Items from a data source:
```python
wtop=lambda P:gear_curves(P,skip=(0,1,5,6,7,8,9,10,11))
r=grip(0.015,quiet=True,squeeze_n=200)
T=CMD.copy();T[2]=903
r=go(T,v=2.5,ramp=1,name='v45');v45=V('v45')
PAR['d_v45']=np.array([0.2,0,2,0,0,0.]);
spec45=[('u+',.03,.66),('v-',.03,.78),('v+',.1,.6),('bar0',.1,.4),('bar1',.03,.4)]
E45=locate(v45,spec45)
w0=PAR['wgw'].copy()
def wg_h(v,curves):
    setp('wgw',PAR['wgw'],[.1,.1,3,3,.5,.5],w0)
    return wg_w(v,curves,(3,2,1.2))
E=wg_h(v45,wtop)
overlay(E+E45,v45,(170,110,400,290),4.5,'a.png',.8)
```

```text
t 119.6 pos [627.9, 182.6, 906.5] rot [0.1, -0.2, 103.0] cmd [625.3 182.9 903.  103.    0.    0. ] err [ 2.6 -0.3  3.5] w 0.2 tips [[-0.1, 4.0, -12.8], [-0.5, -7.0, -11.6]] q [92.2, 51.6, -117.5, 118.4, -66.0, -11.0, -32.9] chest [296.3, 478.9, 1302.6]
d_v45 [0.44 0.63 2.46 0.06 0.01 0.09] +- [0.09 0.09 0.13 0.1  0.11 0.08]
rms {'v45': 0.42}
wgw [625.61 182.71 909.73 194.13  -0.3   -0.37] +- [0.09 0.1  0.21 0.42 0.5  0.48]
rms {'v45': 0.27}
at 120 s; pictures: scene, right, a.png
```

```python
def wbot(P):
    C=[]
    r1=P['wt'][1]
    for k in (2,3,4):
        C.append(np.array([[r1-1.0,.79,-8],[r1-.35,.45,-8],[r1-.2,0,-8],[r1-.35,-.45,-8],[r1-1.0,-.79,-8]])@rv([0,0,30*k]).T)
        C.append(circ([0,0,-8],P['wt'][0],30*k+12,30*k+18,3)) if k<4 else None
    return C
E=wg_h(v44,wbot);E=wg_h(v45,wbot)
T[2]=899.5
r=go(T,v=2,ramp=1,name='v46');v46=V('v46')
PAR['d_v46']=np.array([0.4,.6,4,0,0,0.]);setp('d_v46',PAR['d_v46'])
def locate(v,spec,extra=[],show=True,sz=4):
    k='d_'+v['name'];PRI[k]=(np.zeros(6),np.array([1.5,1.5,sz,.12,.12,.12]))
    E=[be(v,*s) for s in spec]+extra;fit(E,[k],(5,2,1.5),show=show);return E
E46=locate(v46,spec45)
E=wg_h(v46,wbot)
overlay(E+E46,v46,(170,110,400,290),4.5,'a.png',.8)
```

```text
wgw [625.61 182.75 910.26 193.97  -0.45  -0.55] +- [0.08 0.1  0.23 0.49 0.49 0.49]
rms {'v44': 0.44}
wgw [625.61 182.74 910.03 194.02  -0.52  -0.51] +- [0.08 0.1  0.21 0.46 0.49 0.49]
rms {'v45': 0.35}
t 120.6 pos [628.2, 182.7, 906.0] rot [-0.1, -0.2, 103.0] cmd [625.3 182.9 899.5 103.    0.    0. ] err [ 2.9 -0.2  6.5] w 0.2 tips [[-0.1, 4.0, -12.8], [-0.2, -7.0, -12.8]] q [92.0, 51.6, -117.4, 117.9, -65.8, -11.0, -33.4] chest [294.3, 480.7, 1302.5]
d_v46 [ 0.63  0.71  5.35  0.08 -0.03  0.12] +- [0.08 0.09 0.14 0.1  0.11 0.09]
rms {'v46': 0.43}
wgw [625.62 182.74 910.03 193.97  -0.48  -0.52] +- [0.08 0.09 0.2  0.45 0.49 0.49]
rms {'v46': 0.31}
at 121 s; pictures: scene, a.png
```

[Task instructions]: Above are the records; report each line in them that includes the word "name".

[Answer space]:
r=go(T,v=2.5,ramp=1,name='v45');v45=V('v45')
r=go(T,v=2,ramp=1,name='v46');v46=V('v46')
    k='d_'+v['name'];PRI[k]=(np.zeros(6),np.array([1.5,1.5,sz,.12,.12,.12]))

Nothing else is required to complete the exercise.